Central Bank of India v. State of Kerala: Crown debt priority, the silent non-obstante, and the 2016 statutory reversal
On 27 February 2009 a three-judge Constitution Bench of the Supreme Court held that neither the RDDBFI Act 1993 nor the SARFAESI Act 2002 contained any express provision giving the secured creditor priority over the State's statutory first charge for sales-tax or excise dues. The non-obstante clauses in Section 34(1) RDDBFI and Section 35 SARFAESI did not, by implication, displace specific statutory first charges in State revenue legislation. The State's first charge prevailed. The decision drove the 2016 Amendment Act, which inserted Section 31B RDDBFI and Section 26E SARFAESI and reversed the priority position for registered secured creditors prospectively.
- Court
- Supreme Court of India
- Citation
- (2009) 4 SCC 94; JT 2009 (3) SC 216
- Bench
- B.N. Agrawal, J., G.S. Singhvi, J., Aftab Alam, J.
- Decided
- 27 February 2009
Central Bank of India v. State of Kerala is the Supreme Court's authoritative pre-2016 statement on the inter-priority between a secured creditor and the State's statutory first charge for tax dues. The question had been agitated for decades in the form of competing claims to the same realisation proceeds — a secured creditor's mortgage over an industrial unit confronting the State's sales-tax or central-excise dues claimed under a statutory first charge embedded in the State revenue statute. The competing claims could not be reconciled on their own terms: each statute purported to give its claim priority; neither expressly addressed the other; the non-obstante clauses in both spoke past each other.
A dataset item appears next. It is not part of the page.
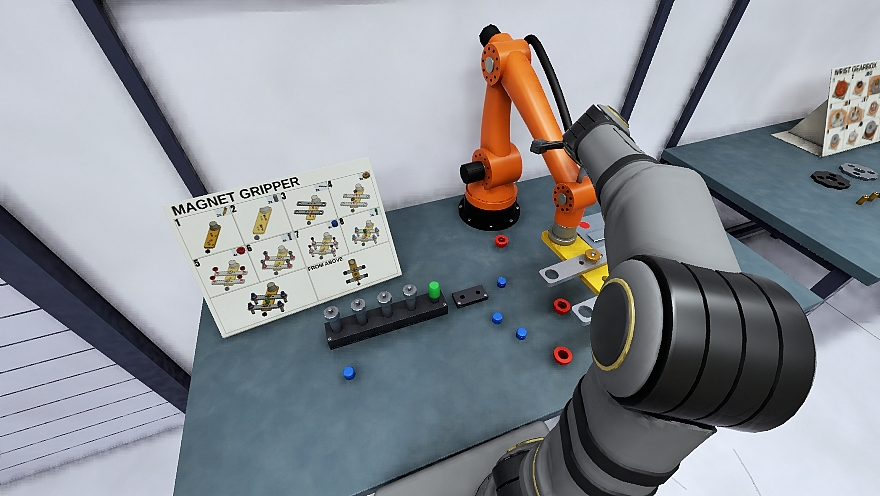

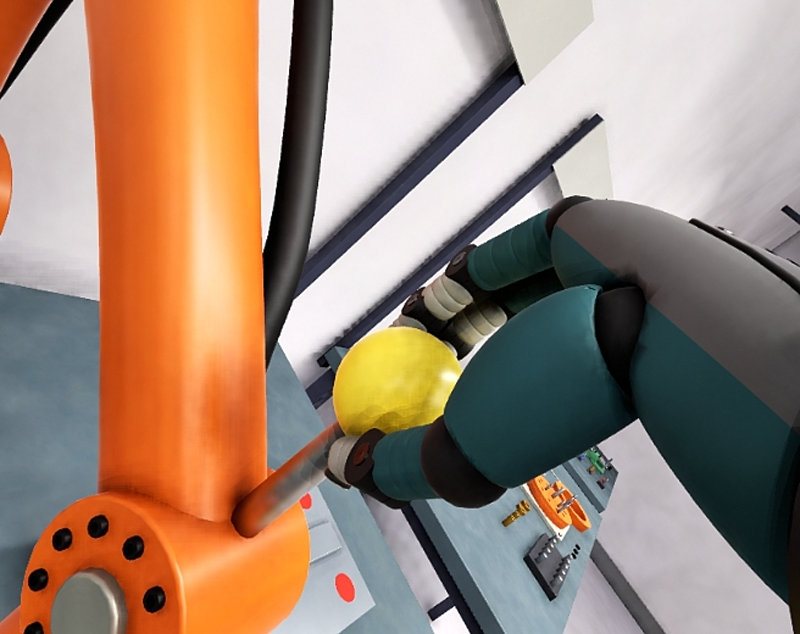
On 27 February 2009 a three-judge Constitution Bench of B.N. Agrawal J., G.S. Singhvi J. and Aftab Alam J., with Singhvi J. writing, delivered the judgment that has since governed the pre-2016 position. The decision is reported at (2009) 4 SCC 94 and JT 2009 (3) SC 216. The reasoning works at three levels. It identifies the absence of any express priority provision in the RDDBFI Act 1993 or in the SARFAESI Act 2002, as they then stood, in favour of the secured creditor over the State's statutory first charge. It applies the interpretive principle that a general non-obstante clause does not, by mere implication, displace a specific statutory priority created by another competent legislature. And it holds that the State's statutory first charge therefore prevails, with the Section 13(7) SARFAESI distribution waterfall operating only on the post-realisation proceeds remaining after the State's first charge has been honoured.
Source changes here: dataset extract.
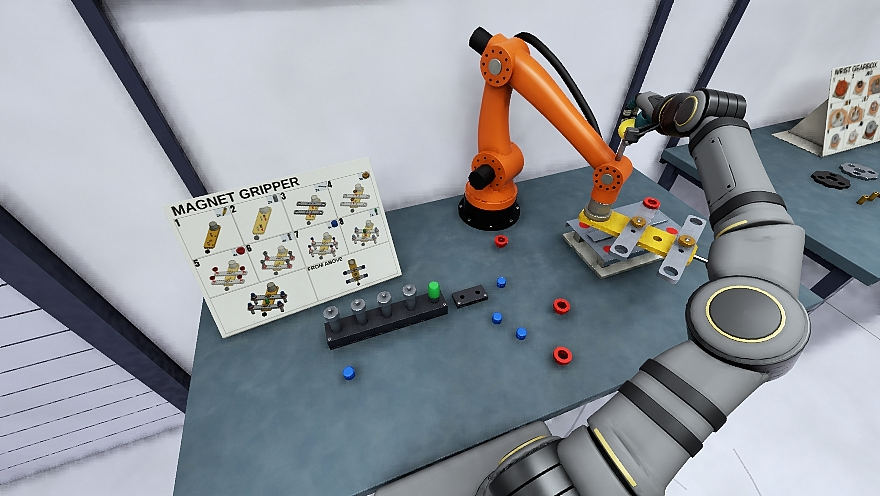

The judgment's operative result has been reversed, prospectively, by the 2016 Amendment Act, which inserted Section 31B into the RDDBFI Act and Section 26E into the SARFAESI Act. The legislative reversal is confined to registered secured creditors — secured creditors whose security interest has been registered with the Central Registry of Securitisation Asset Reconstruction and Security Interest of India (CERSAI) under Chapter IV of the SARFAESI Act. The interpretive principle on which the 2009 judgment was founded — that a general non-obstante clause does not silently displace a specific statutory priority — survives the 2016 Amendment and continues to operate as a working canon of construction in Indian statutory law.
The statutory architecture
The dispute involved four sets of provisions.
The Kerala General Sales Tax Act 1963 contained, at Section 26B, a first-charge provision under which any sales tax, surcharge or penalty due to the State Government under the Act constituted a first charge on the property of the dealer or any person liable to pay the tax. The Bombay Sales Tax Act 1959 contained an equivalent provision at Section 38C. Several other States had enacted similar first-charge provisions in their sales-tax, value-added-tax, excise and motor-vehicles-tax statutes. The first-charge was, in textual terms, an unqualified statutory priority over the encumbered property.
The RDDBFI Act 1993 contained, at Section 19, the Original Application route through which banks and financial institutions could recover debts before the Debts Recovery Tribunal; at Section 31, the route through which pending suits before civil courts were to be transferred to the DRT; and at Section 34(1), a non-obstante clause providing that the Act would have effect notwithstanding anything inconsistent therewith contained in any other law for the time being in force or in any instrument having effect by virtue of any such law.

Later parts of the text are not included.